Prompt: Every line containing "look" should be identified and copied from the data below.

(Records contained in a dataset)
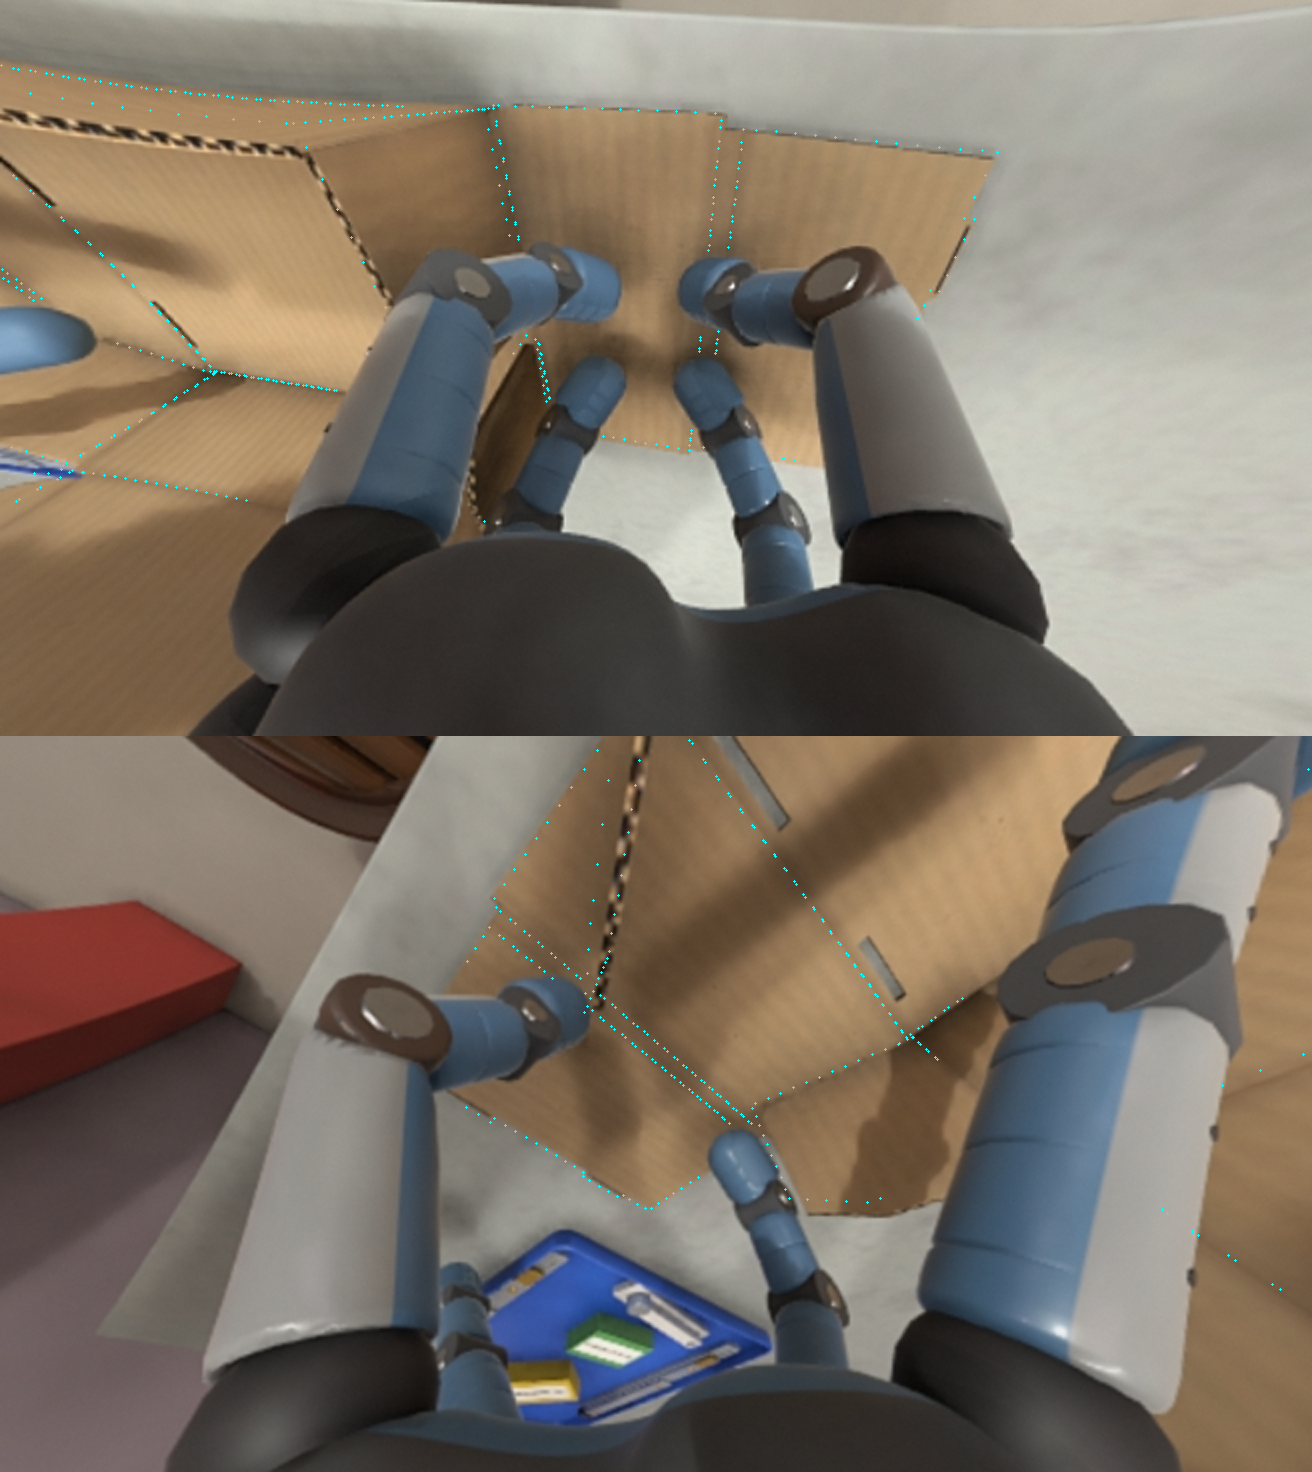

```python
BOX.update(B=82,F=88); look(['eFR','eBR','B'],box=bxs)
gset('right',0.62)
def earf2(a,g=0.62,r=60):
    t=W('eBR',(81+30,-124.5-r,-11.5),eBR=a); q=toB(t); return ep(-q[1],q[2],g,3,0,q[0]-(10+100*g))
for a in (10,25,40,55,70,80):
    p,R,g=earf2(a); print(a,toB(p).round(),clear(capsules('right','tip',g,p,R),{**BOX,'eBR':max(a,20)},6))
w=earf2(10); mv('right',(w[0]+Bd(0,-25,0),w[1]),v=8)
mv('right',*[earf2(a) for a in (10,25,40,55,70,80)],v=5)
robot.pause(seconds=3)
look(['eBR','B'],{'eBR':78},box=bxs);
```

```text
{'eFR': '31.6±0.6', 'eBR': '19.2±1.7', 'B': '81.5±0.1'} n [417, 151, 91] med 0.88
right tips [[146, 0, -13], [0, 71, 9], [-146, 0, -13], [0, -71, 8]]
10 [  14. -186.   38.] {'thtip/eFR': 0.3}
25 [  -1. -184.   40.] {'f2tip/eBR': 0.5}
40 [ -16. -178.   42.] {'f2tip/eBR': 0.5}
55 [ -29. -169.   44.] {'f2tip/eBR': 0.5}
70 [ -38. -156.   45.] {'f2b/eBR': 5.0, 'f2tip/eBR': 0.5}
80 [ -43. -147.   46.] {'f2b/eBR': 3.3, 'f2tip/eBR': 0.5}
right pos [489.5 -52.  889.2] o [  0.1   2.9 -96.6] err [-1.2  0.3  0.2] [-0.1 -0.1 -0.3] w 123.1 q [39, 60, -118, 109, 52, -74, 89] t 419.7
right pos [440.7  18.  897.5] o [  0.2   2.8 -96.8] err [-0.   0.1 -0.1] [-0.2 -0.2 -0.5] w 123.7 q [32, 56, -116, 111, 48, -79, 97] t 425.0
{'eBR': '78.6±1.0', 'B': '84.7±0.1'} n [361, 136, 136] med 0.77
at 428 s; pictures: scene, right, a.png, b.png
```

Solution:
BOX.update(B=82,F=88); look(['eFR','eBR','B'],box=bxs)
look(['eBR','B'],{'eBR':78},box=bxs);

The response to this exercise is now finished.